Lord recalls Kandis’s “diligence, her hard work, her commitment to research. … It wasn’t like she was just doing this as a check-off so she could apply to medical school. She was totally sincere, saying, ‘I want to be the best doctor I can be. What do I need to do? What do I need to learn?’”
Two weeks after Kandis graduated in 2019, the future doctors married in Wait Chapel. Kandis started medical school at UNC-Chapel Hill that fall, and Cy joined her a year later as part of the Kenan Rural Scholars program, which provided about two years’ tuition, experience working with rural primary care physicians and rotations in rural hospital settings.
“We feel that our God-given purpose is to truly serve a rural area,” Kandis says.
In between Kandis’s third and fourth years, she earned a master’s in public health degree with a focus on variables that encourage people to go into rural primary care as physicians.

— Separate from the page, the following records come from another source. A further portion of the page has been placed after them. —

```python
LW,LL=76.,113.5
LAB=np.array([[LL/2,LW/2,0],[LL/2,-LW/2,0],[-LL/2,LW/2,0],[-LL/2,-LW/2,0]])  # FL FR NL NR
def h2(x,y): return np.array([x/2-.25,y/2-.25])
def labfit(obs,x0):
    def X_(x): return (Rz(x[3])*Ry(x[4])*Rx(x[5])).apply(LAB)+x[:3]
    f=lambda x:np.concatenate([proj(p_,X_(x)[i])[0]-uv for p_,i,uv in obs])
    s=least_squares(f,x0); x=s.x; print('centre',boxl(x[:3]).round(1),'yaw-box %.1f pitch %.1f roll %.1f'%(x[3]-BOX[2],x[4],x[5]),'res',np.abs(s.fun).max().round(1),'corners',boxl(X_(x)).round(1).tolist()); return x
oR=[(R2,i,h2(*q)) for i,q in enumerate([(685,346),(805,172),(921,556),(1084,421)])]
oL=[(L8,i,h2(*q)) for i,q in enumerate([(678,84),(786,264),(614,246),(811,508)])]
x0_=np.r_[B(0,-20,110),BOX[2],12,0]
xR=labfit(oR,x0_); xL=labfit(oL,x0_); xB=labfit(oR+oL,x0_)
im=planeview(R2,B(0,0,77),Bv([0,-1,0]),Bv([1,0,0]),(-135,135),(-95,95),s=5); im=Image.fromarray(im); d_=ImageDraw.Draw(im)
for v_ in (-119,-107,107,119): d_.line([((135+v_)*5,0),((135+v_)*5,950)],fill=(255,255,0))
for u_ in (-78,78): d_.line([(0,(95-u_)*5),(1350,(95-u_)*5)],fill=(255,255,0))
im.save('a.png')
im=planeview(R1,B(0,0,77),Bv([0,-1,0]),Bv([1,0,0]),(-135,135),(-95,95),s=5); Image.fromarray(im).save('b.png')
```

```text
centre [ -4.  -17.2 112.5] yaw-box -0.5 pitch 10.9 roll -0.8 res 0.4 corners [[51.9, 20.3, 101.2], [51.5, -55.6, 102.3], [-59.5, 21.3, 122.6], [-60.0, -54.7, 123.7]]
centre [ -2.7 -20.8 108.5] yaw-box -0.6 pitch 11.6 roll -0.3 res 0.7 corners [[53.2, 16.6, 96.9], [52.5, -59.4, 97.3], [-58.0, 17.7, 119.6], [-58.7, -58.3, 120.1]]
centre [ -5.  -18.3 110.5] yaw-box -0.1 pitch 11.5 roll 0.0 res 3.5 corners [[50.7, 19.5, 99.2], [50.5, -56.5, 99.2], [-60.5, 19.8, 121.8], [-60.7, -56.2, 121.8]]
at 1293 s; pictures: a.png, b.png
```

“She is on a mission, and it’s a mission that we need more people to be committed to,” says Lord, the professor. “There are so many rural areas that do not have physicians or hospitals.”
Right before their fourth year, Kandis gave birth to the couple’s son, Rush, now a good-natured two-year-old happy to wander Reynolda Gardens in search of sticks.

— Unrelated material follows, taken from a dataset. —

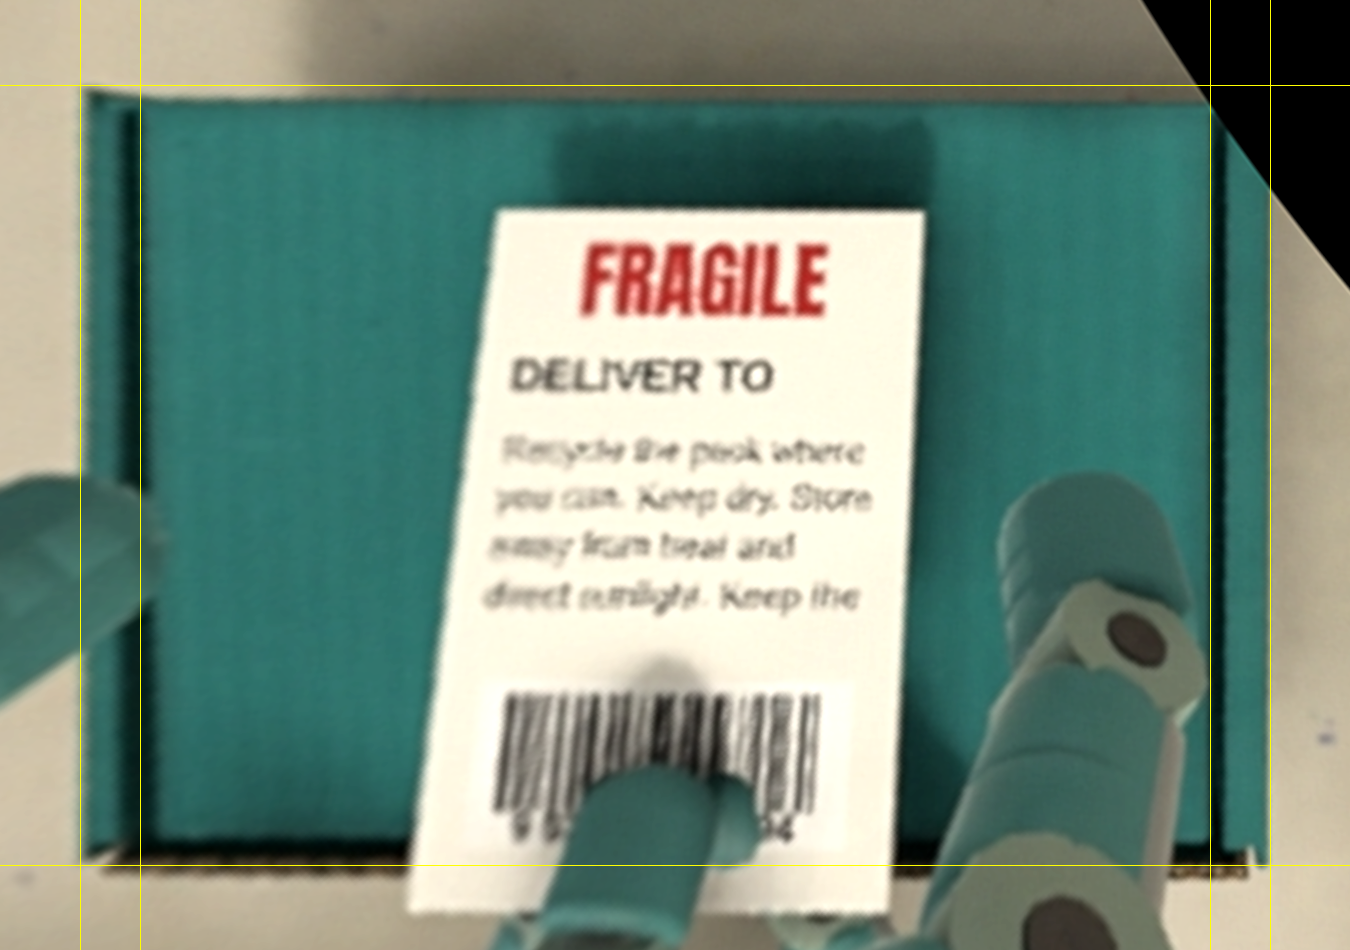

When it came time to choose places to “match” for their family medicine residencies, they ranked Wake Forest School of Medicine first, both for its focus on rural medicine and also for its proximity to grandparents — and Wake Forest chose them, too. After graduation in 2027, they hope to land in Wilkes County, providing a full range of local medical care and building a network of support for some of the especially thorny problems they have seen in their rural rotations already, including mental health and addiction recovery and rehabilitation.
“We hope to have a lot to offer with our great training at Wake’s family medicine program and just providing the broadest scope we can, so people don’t have to drive down here as often,” Kandis says.
“Many students think they want to do family medicine or primary care, and their head gets turned by the procedures you can do as an orthopedic surgeon or the lifestyle of a dermatologist,” Lord says. “They have stuck to their intention. That’s Pro Humanitate.”